Should it turn out to be an unknown (that's unknown, as in a person not known to me, not an unidentified figure) THEN I'm perfectly justified pointing my pistol at them, and the light attached to my pistol in that case is to be able to better see if they have a weapon, and where that weapon may be pointing while at the same time leaving my other hand free to dial 9-1-1.

For my situation, it works QUITE well indeed.

Mike Irwin
March 12, 2003, 11:46 AM
Yeah, I got a really good deal on a 9-light bar that came off a wrecked pick up truck...

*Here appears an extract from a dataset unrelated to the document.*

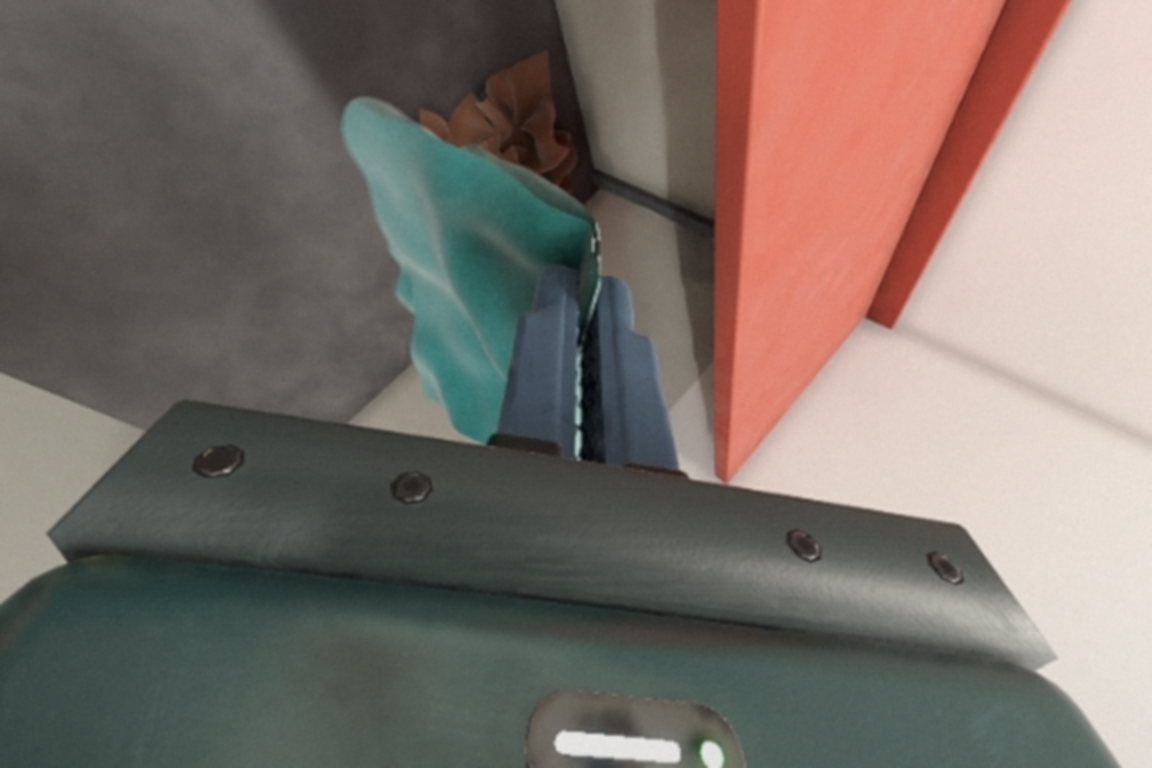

Only problem is concealing the Honda Generator I need to run the things... :)

DeltaElite
March 12, 2003, 12:04 PM
No I don't, but I do on my duty weapon.

A common fallacy is that you have to point your weapon at the object you want to illuminate.
The lights are bright enough to light up items with ambient light, so you don't have to point the weapon at something to light it up.
Try it sometime, you will be enlightened. Get it en"light"ened. ;)

gbelleh
March 12, 2003, 05:14 PM
Just because you have a light on your pistol doesn't mean you have to turn it on. It just gives you another option.

Shawn Dodson
March 12, 2003, 06:47 PM
A common fallacy is that you have to point your weapon at the object you want to illuminate. Yep! You can "splash" light onto a threat my reflecting it off a wall, floor, etc.
I do not need a light to identify people in my home. In many cases, a verbal challenge is sufficient to --initially -- identify a threat in the home. However once you determine you have a problem, then you gotta be able to identify your intended target, if the threat decides to become a target.

Chris Rhines
March 14, 2003, 05:01 PM
Okay, second related question. For those of you who are mainly concerned with weight and bulk issues (a valid concern) -

If somebody came up with a 50-lumen-or-so light that did not add appreciably to the weight or bulk of your pistol, would you then be interested in having such a light on your carry pistol?